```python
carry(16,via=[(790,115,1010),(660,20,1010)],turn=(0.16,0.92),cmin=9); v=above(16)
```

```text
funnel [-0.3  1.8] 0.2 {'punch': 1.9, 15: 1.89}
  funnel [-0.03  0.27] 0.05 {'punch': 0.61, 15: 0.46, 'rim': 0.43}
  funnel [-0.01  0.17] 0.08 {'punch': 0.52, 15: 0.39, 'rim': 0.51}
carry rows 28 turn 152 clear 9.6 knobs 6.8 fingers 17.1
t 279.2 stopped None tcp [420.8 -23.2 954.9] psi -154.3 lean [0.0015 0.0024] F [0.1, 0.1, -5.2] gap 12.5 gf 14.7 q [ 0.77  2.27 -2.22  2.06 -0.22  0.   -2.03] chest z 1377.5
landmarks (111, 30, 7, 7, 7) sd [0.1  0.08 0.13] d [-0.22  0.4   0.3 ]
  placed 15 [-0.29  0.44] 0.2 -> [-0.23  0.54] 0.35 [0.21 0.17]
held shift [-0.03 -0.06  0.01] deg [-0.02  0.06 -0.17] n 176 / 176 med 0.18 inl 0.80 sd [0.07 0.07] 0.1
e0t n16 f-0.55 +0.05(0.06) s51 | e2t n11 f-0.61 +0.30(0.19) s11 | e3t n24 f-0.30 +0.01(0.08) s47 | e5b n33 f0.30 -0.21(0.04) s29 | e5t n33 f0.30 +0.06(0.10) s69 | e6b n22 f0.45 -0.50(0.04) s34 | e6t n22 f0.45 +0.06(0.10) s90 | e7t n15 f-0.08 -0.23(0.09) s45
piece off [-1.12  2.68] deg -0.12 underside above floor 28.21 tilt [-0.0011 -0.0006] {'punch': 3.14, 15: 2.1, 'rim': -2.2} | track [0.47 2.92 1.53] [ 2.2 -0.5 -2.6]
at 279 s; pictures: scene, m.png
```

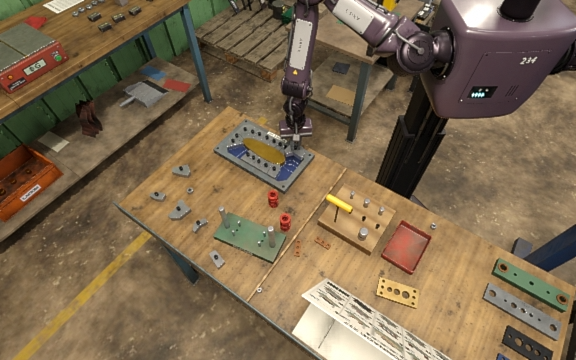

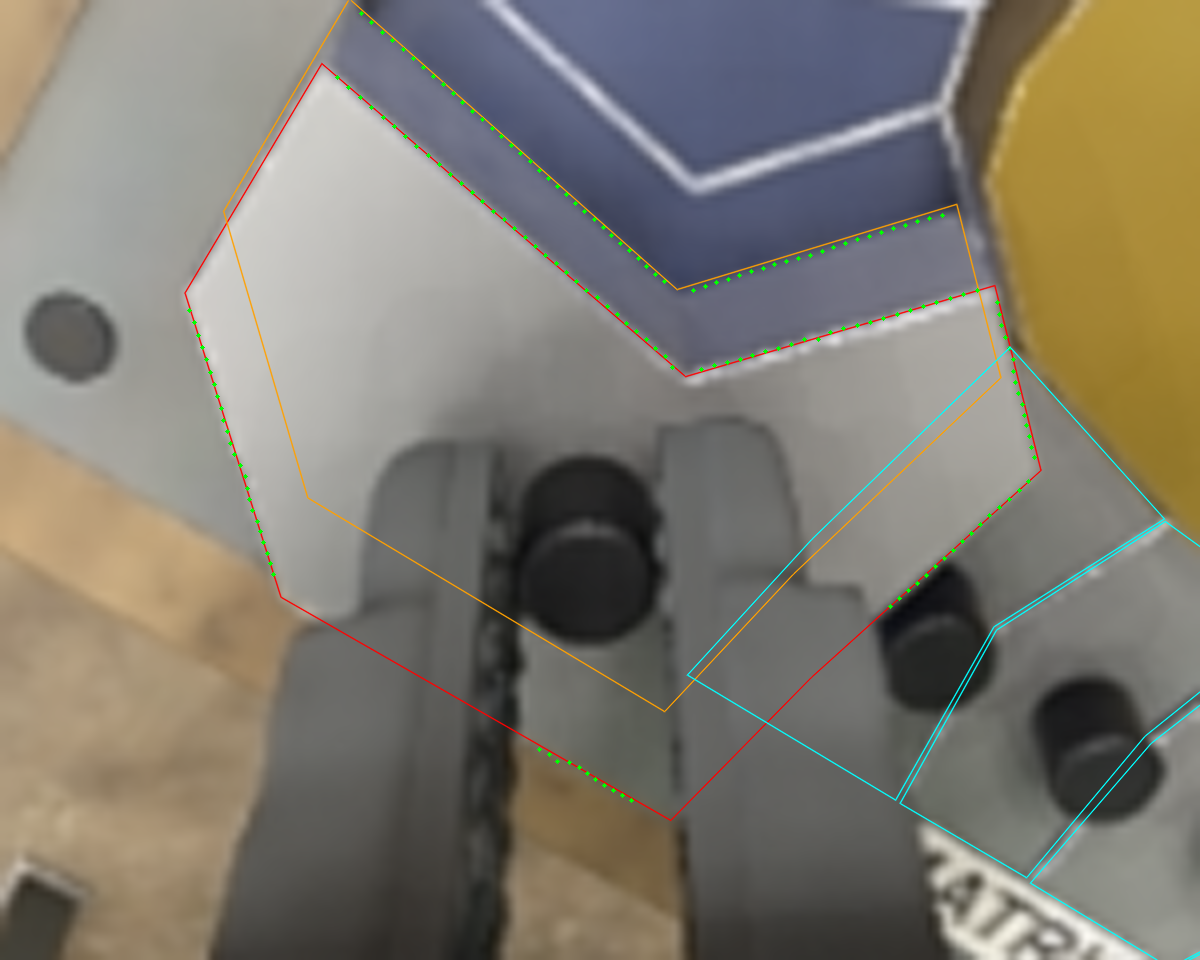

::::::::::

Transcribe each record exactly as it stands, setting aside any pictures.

```python
carry(16,via=[(790,115,1010),(660,20,1010)],turn=(0.16,0.92),cmin=9); v=above(16)
```

```text
funnel [-0.3  1.8] 0.2 {'punch': 1.9, 15: 1.89}
  funnel [-0.03  0.27] 0.05 {'punch': 0.61, 15: 0.46, 'rim': 0.43}
  funnel [-0.01  0.17] 0.08 {'punch': 0.52, 15: 0.39, 'rim': 0.51}
carry rows 28 turn 152 clear 9.6 knobs 6.8 fingers 17.1
t 279.2 stopped None tcp [420.8 -23.2 954.9] psi -154.3 lean [0.0015 0.0024] F [0.1, 0.1, -5.2] gap 12.5 gf 14.7 q [ 0.77  2.27 -2.22  2.06 -0.22  0.   -2.03] chest z 1377.5
landmarks (111, 30, 7, 7, 7) sd [0.1  0.08 0.13] d [-0.22  0.4   0.3 ]
  placed 15 [-0.29  0.44] 0.2 -> [-0.23  0.54] 0.35 [0.21 0.17]
held shift [-0.03 -0.06  0.01] deg [-0.02  0.06 -0.17] n 176 / 176 med 0.18 inl 0.80 sd [0.07 0.07] 0.1
e0t n16 f-0.55 +0.05(0.06) s51 | e2t n11 f-0.61 +0.30(0.19) s11 | e3t n24 f-0.30 +0.01(0.08) s47 | e5b n33 f0.30 -0.21(0.04) s29 | e5t n33 f0.30 +0.06(0.10) s69 | e6b n22 f0.45 -0.50(0.04) s34 | e6t n22 f0.45 +0.06(0.10) s90 | e7t n15 f-0.08 -0.23(0.09) s45
piece off [-1.12  2.68] deg -0.12 underside above floor 28.21 tilt [-0.0011 -0.0006] {'punch': 3.14, 15: 2.1, 'rim': -2.2} | track [0.47 2.92 1.53] [ 2.2 -0.5 -2.6]
at 279 s; pictures: scene, m.png
```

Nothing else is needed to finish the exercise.